IHKN spricht sich für Ausnahmeregelung des Sonn- und Feiertagsfahrverbots während des aktuellen Lockdowns aus

Zu Ende August 2020 ist die im ersten Corona-Lockdown erlassene Ausnahmeregelung zum Sonn- und Feiertagsfahrverbot ausgelaufen. Aktuell hat nun das Land Nordrhein-Westfalen erneut eine solche Ausnahmeregelung bis zum 18.1.2021 verfügt.
Um im aktuellen Lockdown die Sicherung des Warenverkehrs in und nach Niedersachsen sicherzustellen sowie eine Harmonisierung des Lieferverkehrs zwischen den Bundesländern Niedersachsen und Nordrhein-Westfalen zu gewährleisten, spricht sich die IHK Niedersachsen (IHKN) für eine erneute, zeitlich begrenzte Ausnahmeregelung für den Sonn- und Feiertagslieferverkehr aus. „Auch wenn im Moment nicht alle Branchen vom Lockdown betroffen sind, so sehen wir doch bereits jetzt, dass die niedersächsische Logistikbranche diese bereits in der ersten Jahreshälfte erprobte Ausnahmeregelung auf Sicht benötigt, um flexibel und schnell auf Veränderungen reagieren zu können“, sagt IHKN-Hauptgeschäftsführer Hendrik Schmitt.
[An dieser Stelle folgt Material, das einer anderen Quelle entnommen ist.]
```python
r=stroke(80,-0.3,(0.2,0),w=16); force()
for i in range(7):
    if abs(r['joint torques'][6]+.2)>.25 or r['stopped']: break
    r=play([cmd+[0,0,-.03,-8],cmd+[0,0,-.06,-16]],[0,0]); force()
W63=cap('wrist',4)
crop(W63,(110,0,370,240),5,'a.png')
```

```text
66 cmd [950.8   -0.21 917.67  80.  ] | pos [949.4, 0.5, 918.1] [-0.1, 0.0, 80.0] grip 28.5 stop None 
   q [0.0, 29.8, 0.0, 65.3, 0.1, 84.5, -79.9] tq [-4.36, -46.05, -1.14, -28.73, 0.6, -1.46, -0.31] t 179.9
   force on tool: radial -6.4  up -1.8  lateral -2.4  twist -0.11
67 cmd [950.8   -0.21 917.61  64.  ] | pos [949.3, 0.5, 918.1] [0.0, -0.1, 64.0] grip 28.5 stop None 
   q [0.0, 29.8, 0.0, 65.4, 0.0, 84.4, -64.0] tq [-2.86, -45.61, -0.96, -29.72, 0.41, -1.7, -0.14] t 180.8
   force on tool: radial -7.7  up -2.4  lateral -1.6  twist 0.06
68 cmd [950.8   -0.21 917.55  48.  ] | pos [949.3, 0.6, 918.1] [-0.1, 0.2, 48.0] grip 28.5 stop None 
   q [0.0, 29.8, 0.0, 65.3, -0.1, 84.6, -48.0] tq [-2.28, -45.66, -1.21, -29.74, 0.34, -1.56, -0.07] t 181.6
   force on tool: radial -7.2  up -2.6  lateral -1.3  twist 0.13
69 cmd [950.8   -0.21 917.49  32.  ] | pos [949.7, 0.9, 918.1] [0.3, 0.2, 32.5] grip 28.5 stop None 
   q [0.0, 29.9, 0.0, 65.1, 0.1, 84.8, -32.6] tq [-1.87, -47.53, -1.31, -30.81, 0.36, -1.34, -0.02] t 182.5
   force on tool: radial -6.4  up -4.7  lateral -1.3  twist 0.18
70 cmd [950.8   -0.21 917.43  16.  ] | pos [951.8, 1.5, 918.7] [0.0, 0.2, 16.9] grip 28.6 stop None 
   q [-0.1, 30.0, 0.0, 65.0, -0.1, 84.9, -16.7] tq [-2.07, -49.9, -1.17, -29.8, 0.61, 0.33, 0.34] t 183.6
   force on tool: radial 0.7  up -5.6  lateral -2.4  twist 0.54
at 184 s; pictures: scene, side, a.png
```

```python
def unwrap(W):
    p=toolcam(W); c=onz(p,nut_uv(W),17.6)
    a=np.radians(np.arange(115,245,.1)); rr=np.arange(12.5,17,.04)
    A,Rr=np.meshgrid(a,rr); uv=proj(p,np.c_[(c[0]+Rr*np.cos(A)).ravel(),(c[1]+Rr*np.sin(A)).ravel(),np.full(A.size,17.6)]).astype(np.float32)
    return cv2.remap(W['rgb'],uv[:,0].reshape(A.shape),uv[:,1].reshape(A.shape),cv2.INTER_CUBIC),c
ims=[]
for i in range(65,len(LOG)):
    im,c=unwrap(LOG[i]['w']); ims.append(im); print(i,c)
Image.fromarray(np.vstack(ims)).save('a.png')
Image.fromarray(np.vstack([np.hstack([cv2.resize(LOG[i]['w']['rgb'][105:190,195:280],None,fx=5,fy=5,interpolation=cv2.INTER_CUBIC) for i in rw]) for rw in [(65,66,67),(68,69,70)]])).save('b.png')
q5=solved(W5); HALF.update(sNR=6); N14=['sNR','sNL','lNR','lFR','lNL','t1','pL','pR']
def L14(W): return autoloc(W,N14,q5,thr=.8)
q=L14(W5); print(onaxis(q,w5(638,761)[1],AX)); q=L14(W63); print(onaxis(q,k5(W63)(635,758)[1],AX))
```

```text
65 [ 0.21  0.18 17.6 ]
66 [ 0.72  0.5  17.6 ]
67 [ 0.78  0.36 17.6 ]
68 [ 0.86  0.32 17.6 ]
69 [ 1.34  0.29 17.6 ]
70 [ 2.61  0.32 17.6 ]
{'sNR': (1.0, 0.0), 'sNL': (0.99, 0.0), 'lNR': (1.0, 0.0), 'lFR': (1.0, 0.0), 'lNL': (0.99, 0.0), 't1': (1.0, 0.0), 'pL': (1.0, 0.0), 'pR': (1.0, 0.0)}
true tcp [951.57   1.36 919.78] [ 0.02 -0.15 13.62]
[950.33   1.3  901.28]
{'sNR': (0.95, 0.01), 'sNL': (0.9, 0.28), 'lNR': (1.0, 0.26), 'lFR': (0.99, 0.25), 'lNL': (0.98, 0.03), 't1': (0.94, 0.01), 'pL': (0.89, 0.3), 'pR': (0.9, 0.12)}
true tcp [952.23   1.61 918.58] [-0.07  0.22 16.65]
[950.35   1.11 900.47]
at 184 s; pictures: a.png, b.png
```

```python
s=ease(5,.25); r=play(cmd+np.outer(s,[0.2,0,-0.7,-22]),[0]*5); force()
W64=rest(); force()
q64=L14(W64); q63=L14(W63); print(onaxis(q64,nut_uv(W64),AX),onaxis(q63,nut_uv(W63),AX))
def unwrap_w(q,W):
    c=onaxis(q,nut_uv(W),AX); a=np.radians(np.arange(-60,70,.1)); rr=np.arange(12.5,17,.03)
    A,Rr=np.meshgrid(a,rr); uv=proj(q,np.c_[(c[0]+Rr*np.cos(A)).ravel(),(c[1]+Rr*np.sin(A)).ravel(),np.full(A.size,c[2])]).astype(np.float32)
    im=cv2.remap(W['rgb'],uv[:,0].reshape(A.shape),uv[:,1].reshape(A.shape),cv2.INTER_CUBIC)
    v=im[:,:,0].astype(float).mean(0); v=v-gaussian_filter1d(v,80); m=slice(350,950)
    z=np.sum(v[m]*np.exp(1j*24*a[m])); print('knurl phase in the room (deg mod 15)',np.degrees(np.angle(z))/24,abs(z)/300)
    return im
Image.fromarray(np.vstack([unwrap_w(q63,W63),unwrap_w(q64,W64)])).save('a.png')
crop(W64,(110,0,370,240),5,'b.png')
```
Die IHK Niedersachsen ist die Landesarbeitsgemeinschaft der IHK Braunschweig, IHK Hannover, IHK Lüneburg-Wolfsburg, Oldenburgischen IHK, IHK Osnabrück - Emsland - Grafschaft Bentheim, IHK für Ostfriesland und Papenburg sowie IHK Stade für den Elbe-Weser-Raum. Sie vertritt rund 495.000 gewerbliche Unternehmen gegenüber Politik und Verwaltung.